Его бесформенная и бесцветная сумка волочилась за ним следом, ударяя то по полкам, то по ноге, то норовя попасть и в самого Джаромо Сатти. Из еë внутренностей, словно ребра из полуистлевшей и обглоданной туши, топорщились десятки свитков и табличек. Сунь туда руку и непременно узнаешь про тайну какой-нибудь старой семьи, о склоке в Синклите, новом союзе купцов, или выудишь отчеты о засухе в Масхаяре и стычке племен на рубежах Эурмикона. И по каждому из этих событий каниклий мог дать пояснения, рассказать предысторию и назвать ответственного сановника, которому решение этих дел можно было поручить без опаски. И за этот непревзойденный дар, Джаромо готов был прощать ему все его странности и причуды. И даже отталкивающую внешность и этот проклятый запах, что уже начинал сводить с ума Великого логофета.
Наконец их плутание подошло к концу. Очередная глиняная табличка, выуженная каниклием из ничем ни отличавшийся от окружающих полки, заставила его губы расплыться в довольной улыбке. Погладив еë так нежно, как обычно мужчины приглаживают первые волосики первенца, Элай Квестурия протянул табличку Великому логофету и указал широким жестом на полку.
– Вот тут все интересующие вас записи,– проскрежетал он.– Я могу быть полезен ещë чем-нибудь, Великий логофет?
– Боюсь, что тут я предпочту проводить изыскания в одиночестве, любезнейший Элай. Однако, я бы попросил тебя ненадолго покинуть сии чертоги и подготовить Зал приемов к полудню.
– Конечно. Кого будет принимать наша палата сегодня?

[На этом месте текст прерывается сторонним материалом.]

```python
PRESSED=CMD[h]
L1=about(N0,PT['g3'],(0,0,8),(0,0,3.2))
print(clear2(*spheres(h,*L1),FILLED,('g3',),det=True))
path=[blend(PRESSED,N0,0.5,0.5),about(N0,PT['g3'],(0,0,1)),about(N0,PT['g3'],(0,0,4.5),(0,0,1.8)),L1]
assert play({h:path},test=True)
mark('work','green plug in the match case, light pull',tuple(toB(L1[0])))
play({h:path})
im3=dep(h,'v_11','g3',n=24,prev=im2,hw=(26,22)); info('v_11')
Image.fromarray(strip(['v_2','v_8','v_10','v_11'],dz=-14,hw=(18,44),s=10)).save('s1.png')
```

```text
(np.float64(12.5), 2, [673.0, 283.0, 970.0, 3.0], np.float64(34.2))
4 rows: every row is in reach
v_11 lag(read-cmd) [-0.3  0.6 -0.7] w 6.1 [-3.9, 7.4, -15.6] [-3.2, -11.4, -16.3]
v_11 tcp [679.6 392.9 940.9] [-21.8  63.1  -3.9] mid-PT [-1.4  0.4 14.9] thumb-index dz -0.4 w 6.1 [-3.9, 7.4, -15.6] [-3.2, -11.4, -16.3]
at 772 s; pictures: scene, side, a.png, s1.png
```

– Торгового посланника из Эурмикона. Я бы желал показать ему наше радушие, но при этом не слишком обременять излишним церемониалом.
– Полуприем для полудикаря.
– Эурмиконцы отнюдь не дики, любезный Элай. И ты сам прекрасно осведомлен о сим факте.
– По крови не скажешь. У них через одного сплошь клавринские рожи.
– Сей гость гордый обладатель фальтского имени и лика.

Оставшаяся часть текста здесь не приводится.